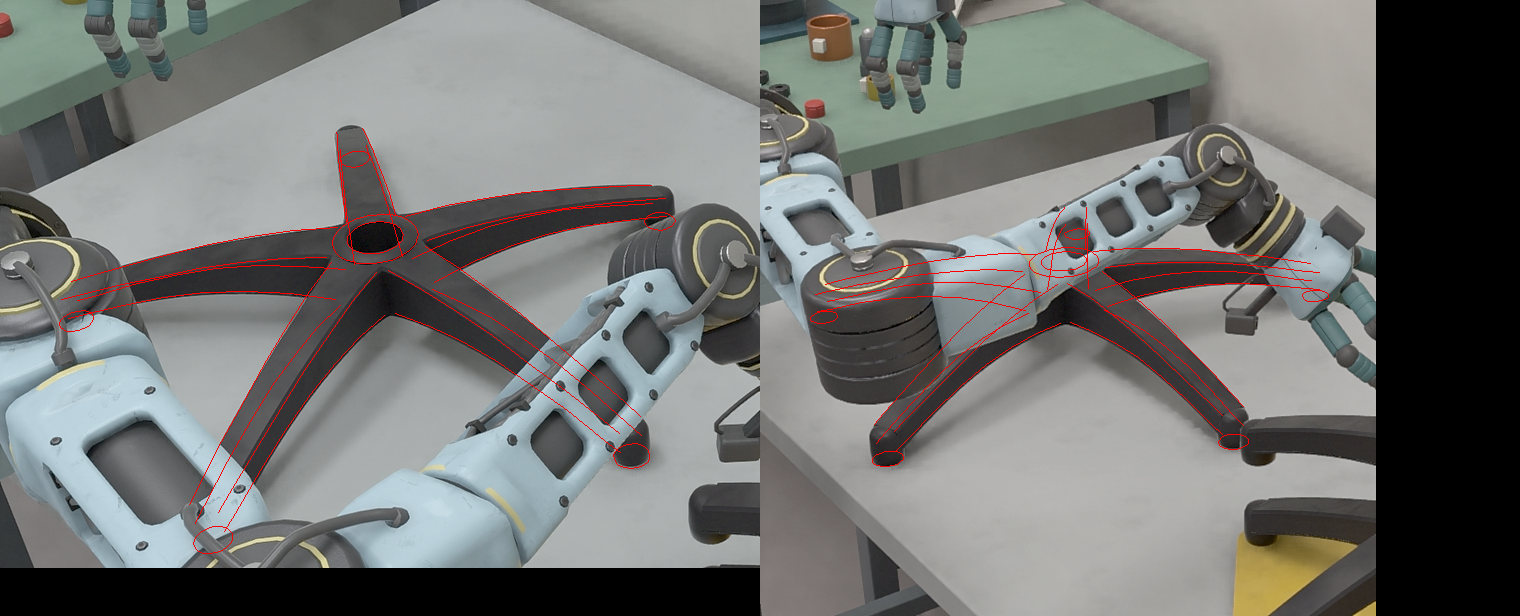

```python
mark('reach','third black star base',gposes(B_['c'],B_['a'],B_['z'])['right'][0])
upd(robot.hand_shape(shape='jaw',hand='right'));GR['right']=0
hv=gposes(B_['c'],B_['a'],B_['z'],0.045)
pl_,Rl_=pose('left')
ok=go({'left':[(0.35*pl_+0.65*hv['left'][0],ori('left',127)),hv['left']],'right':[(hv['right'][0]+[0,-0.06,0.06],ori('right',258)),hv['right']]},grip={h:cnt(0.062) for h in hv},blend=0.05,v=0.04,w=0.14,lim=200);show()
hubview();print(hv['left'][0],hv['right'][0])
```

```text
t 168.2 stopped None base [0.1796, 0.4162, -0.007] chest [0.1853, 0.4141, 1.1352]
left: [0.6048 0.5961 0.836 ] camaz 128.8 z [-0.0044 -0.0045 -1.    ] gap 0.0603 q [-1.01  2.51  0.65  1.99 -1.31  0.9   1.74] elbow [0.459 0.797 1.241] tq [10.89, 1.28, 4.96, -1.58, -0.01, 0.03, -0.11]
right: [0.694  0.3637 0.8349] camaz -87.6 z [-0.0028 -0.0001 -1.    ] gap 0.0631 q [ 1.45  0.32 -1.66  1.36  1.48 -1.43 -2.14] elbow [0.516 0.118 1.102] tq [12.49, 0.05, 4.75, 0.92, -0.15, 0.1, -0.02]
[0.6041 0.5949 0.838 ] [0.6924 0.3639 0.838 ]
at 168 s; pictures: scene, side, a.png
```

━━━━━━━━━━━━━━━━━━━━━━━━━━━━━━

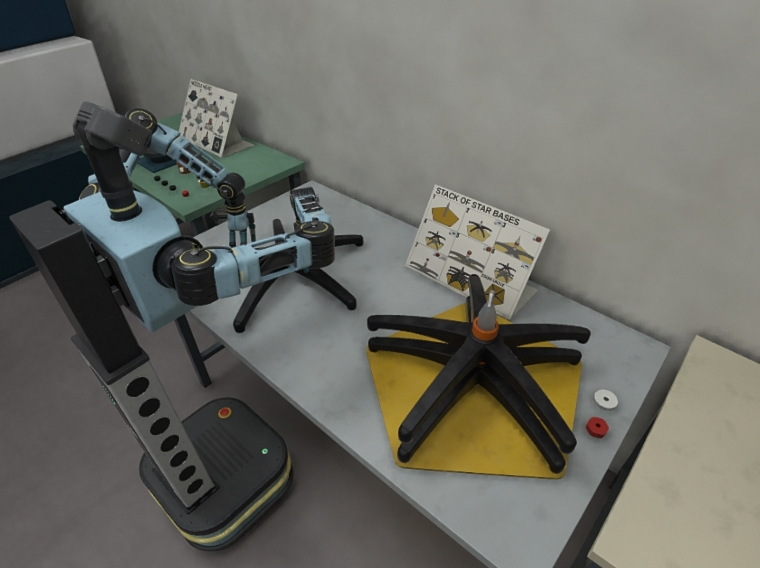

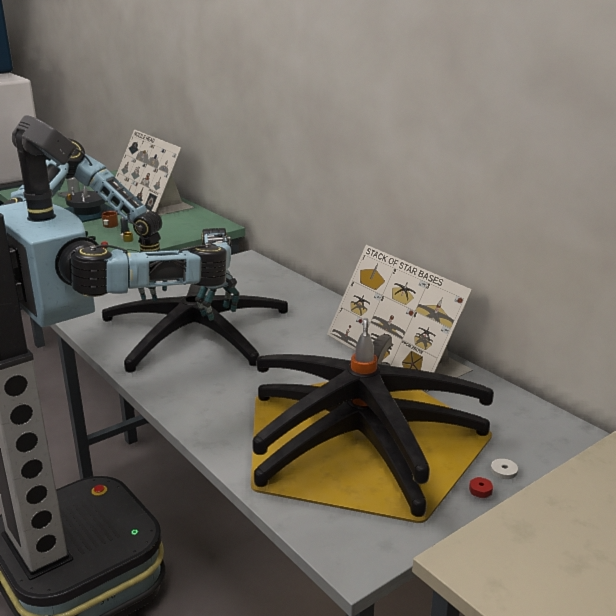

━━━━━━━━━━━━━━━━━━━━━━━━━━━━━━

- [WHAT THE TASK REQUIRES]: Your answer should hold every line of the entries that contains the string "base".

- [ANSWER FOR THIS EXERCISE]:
mark('reach','third black star base',gposes(B_['c'],B_['a'],B_['z'])['right'][0])
t 168.2 stopped None base [0.1796, 0.4162, -0.007] chest [0.1853, 0.4141, 1.1352]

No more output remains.